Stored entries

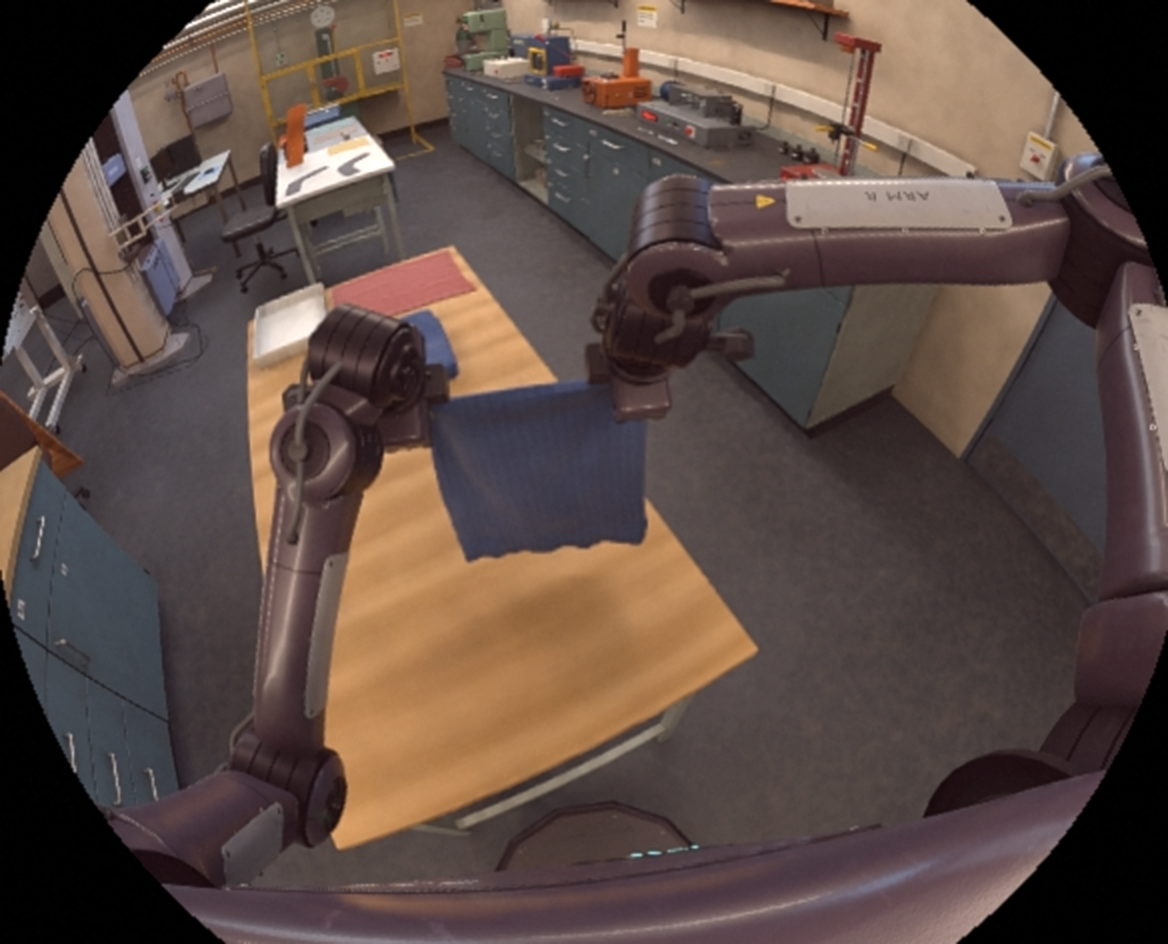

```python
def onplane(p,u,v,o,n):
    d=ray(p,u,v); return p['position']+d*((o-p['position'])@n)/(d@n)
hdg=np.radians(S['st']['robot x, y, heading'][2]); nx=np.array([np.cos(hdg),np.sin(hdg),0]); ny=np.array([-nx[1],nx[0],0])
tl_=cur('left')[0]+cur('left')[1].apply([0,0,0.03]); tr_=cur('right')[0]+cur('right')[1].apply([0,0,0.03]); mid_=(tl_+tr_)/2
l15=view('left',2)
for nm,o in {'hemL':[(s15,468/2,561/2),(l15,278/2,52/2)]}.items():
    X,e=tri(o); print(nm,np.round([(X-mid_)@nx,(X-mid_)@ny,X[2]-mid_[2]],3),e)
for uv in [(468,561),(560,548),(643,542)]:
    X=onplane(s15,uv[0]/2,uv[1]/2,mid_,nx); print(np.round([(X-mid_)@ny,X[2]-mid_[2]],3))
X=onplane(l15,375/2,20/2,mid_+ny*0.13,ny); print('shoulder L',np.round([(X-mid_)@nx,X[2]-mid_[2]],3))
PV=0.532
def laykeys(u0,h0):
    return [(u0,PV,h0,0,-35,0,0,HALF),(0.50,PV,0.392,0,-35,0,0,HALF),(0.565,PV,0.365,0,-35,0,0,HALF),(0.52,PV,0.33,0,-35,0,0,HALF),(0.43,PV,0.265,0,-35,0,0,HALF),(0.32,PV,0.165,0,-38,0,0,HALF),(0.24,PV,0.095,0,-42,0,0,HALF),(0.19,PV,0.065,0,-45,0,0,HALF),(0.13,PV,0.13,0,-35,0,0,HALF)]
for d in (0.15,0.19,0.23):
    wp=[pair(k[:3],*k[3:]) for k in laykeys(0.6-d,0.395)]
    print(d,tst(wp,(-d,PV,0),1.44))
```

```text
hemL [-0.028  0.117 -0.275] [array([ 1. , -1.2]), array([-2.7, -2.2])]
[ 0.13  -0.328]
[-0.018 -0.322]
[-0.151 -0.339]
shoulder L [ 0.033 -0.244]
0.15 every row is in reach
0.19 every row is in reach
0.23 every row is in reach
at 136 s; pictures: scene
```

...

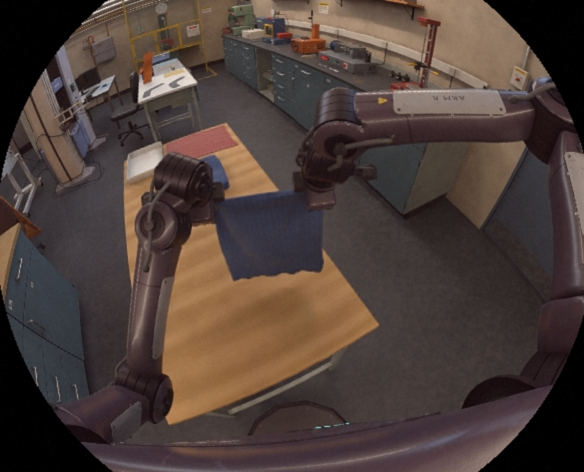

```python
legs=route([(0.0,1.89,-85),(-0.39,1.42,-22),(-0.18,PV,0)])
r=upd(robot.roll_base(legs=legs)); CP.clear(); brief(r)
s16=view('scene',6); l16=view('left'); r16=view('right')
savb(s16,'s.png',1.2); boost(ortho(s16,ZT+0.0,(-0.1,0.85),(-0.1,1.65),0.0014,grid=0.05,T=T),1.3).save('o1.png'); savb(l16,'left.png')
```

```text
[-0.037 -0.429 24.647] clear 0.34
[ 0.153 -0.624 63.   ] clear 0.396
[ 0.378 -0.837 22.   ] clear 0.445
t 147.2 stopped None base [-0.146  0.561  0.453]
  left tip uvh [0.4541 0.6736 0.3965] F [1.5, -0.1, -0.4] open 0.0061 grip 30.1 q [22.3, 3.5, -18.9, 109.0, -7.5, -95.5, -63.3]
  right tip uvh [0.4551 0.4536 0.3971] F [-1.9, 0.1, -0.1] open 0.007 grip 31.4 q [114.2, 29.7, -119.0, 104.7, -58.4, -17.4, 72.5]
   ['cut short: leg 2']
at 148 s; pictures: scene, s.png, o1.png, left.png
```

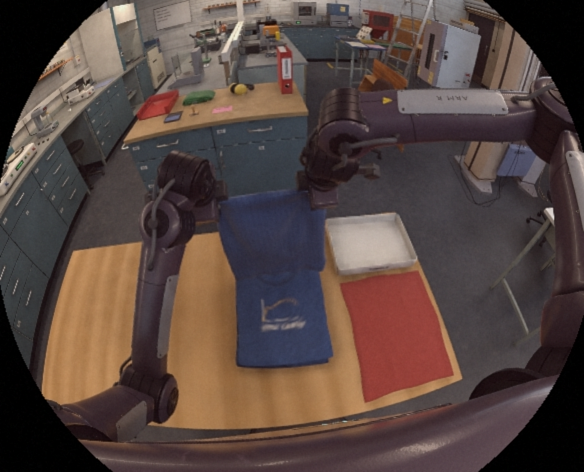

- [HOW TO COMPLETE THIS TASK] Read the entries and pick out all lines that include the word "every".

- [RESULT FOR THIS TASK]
0.15 every row is in reach
0.19 every row is in reach
0.23 every row is in reach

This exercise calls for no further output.